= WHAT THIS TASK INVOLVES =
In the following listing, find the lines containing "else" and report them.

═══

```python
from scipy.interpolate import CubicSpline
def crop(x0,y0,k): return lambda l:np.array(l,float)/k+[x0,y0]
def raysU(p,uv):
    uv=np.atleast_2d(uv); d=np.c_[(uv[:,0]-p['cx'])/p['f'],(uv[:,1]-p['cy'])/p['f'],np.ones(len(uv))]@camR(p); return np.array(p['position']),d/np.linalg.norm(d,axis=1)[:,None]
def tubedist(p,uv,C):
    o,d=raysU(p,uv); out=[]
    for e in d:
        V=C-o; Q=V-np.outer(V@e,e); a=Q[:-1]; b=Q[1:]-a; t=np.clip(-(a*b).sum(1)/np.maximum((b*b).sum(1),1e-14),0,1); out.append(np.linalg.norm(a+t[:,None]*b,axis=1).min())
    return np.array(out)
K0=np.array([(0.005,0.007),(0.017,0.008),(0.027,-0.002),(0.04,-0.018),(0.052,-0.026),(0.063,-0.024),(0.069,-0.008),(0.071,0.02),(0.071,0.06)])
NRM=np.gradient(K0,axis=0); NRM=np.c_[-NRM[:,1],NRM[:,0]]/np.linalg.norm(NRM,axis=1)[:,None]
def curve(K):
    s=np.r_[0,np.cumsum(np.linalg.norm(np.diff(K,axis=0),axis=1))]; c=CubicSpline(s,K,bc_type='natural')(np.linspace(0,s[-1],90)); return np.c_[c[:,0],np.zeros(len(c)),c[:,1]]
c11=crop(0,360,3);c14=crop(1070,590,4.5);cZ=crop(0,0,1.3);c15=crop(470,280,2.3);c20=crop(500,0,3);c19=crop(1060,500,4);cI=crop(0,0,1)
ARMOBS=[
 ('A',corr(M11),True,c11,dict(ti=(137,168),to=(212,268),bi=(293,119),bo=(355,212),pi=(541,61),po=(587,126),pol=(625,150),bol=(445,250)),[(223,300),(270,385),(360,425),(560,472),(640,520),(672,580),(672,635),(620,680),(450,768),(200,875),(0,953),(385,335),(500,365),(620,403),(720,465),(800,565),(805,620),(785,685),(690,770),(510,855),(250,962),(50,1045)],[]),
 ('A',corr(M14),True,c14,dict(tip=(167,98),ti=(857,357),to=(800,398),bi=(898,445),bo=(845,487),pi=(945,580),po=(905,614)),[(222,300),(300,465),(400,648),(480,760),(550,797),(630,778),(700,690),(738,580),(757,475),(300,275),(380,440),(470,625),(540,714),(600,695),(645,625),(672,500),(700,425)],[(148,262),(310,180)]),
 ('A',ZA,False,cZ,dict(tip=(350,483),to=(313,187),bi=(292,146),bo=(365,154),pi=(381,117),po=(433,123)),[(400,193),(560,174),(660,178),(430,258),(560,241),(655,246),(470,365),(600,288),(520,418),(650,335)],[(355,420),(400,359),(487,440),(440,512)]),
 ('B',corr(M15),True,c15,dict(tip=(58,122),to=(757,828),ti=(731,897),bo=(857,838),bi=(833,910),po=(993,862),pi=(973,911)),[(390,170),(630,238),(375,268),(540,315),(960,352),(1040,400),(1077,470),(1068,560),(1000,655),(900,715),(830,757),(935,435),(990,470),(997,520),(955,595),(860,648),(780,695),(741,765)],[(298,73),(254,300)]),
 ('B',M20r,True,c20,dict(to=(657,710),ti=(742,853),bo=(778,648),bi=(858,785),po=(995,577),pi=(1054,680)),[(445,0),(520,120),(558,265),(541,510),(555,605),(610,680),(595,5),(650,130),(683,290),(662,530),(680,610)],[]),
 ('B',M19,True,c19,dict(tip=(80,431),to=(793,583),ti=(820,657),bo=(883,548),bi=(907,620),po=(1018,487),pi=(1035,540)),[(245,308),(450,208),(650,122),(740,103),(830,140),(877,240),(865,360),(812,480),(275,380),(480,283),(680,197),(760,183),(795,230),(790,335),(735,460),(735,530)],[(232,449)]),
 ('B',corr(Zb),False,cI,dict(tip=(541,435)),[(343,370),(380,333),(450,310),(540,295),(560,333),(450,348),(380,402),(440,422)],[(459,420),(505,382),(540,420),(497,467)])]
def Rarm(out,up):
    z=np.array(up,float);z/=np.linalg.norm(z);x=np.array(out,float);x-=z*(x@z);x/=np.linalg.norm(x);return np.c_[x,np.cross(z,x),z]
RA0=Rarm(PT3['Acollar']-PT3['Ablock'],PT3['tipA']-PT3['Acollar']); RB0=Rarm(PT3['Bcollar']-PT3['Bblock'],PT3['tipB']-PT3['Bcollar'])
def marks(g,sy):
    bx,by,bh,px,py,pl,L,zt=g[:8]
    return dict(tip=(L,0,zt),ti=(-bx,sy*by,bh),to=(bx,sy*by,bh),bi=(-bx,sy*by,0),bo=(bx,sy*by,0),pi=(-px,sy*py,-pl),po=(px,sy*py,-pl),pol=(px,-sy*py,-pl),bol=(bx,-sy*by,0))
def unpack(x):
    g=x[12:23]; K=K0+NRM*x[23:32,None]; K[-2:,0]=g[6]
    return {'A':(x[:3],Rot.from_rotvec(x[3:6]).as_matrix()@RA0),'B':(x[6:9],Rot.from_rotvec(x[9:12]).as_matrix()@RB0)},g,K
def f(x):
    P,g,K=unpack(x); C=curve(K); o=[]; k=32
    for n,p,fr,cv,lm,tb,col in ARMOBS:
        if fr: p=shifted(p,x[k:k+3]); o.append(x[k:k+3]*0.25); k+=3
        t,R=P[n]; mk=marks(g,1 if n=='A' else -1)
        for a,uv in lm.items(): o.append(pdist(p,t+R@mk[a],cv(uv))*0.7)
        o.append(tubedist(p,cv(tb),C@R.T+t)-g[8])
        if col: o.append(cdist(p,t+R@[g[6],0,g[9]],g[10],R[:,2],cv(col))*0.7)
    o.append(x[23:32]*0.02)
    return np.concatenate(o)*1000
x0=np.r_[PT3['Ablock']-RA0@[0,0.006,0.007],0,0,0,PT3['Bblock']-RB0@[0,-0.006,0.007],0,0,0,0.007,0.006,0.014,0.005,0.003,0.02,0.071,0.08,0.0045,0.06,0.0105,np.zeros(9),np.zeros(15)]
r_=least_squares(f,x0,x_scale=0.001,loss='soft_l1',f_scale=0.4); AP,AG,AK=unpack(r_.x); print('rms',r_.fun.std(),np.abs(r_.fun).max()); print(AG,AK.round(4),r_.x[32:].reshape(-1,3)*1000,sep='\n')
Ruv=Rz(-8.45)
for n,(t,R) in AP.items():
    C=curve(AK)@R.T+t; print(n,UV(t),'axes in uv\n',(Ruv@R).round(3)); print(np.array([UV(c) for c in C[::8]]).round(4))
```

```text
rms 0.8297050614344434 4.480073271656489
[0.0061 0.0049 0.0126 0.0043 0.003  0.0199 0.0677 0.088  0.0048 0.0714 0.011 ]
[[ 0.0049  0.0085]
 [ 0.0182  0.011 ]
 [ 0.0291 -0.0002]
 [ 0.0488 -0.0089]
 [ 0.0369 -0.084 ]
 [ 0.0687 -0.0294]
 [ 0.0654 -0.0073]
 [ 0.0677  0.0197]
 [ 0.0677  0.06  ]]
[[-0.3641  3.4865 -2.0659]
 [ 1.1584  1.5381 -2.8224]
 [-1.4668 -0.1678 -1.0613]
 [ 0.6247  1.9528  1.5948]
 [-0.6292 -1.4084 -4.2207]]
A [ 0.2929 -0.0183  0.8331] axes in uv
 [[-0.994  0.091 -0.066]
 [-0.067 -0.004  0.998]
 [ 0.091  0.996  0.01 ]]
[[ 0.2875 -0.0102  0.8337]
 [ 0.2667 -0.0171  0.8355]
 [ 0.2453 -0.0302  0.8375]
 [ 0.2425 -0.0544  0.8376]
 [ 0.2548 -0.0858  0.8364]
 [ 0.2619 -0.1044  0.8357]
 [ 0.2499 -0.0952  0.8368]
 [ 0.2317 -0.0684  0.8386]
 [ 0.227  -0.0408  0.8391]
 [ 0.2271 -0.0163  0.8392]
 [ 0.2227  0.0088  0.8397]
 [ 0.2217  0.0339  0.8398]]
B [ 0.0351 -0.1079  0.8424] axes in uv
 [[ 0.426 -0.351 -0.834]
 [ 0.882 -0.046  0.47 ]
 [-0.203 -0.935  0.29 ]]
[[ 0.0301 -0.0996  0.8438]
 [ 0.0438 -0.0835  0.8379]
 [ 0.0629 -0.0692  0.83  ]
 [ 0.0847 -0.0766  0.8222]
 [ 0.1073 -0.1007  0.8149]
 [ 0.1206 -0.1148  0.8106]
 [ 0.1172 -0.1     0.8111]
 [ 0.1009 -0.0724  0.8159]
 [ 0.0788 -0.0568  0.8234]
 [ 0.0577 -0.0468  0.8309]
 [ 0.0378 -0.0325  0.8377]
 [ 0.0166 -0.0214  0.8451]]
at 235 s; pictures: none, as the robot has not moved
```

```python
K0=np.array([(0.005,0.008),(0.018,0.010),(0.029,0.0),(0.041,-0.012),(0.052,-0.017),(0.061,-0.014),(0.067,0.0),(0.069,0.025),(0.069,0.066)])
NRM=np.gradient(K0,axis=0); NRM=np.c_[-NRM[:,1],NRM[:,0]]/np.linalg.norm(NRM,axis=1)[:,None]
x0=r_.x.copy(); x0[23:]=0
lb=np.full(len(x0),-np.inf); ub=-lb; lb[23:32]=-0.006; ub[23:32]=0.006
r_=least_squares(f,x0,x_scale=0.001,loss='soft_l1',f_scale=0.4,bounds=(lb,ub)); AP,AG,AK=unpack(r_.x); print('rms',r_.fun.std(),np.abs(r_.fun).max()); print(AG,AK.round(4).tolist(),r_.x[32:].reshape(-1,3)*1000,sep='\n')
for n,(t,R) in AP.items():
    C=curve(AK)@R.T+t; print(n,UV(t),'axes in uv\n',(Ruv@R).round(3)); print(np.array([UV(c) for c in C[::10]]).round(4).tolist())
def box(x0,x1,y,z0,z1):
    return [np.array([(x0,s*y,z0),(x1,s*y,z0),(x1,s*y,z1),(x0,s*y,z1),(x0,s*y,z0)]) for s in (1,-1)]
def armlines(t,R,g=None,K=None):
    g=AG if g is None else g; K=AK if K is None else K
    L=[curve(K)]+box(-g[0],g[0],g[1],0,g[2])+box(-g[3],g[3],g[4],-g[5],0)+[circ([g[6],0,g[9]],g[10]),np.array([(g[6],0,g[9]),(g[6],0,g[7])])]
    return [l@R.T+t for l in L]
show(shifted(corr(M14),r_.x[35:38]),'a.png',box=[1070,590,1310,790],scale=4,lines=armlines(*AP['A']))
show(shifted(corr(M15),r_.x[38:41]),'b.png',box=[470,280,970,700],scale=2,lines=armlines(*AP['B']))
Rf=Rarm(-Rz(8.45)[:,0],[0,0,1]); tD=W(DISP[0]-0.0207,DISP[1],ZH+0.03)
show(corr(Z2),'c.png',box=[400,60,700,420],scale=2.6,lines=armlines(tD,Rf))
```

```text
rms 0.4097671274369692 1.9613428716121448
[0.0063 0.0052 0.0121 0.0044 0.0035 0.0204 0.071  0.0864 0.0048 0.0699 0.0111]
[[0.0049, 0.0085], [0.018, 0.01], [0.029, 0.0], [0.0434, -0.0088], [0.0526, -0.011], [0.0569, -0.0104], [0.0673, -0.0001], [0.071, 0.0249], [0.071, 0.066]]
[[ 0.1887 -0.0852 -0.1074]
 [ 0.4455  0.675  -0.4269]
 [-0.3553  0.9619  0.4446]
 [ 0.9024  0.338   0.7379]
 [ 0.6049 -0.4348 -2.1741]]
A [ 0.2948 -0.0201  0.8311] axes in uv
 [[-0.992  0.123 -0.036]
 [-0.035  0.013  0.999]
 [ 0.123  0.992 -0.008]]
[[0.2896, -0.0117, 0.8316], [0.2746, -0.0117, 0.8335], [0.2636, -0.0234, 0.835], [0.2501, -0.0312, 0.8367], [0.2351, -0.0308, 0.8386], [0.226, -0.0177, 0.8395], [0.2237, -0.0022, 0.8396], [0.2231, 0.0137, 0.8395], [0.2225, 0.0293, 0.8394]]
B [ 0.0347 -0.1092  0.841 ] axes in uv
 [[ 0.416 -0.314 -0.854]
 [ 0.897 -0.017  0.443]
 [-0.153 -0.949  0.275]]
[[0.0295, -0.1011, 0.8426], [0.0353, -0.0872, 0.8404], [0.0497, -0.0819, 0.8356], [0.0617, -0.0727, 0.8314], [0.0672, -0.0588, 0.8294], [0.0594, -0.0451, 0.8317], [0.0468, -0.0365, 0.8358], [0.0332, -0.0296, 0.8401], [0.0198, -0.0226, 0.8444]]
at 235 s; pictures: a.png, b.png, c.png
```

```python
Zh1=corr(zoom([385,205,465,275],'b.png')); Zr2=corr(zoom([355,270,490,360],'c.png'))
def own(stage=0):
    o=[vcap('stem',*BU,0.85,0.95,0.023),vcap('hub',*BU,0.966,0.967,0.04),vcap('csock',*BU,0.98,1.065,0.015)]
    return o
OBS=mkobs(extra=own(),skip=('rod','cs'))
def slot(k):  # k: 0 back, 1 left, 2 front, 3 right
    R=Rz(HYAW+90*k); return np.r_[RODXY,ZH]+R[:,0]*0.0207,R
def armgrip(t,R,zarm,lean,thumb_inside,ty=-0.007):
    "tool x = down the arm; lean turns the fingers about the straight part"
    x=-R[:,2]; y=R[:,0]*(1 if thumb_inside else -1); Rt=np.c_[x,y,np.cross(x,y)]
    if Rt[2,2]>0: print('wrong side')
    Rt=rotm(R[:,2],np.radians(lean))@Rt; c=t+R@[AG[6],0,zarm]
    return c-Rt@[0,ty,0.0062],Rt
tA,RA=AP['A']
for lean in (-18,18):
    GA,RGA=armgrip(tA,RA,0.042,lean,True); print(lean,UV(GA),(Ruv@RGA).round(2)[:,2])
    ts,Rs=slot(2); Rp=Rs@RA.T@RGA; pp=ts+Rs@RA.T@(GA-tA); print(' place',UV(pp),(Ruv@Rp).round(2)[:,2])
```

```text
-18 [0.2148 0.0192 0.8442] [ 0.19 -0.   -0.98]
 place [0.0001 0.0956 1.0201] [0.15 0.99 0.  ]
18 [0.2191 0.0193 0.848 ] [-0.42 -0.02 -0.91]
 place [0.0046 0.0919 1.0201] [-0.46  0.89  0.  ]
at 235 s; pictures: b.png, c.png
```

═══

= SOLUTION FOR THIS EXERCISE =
        t,R=P[n]; mk=marks(g,1 if n=='A' else -1)
    g=AG if g is None else g; K=AK if K is None else K
    x=-R[:,2]; y=R[:,0]*(1 if thumb_inside else -1); Rt=np.c_[x,y,np.cross(x,y)]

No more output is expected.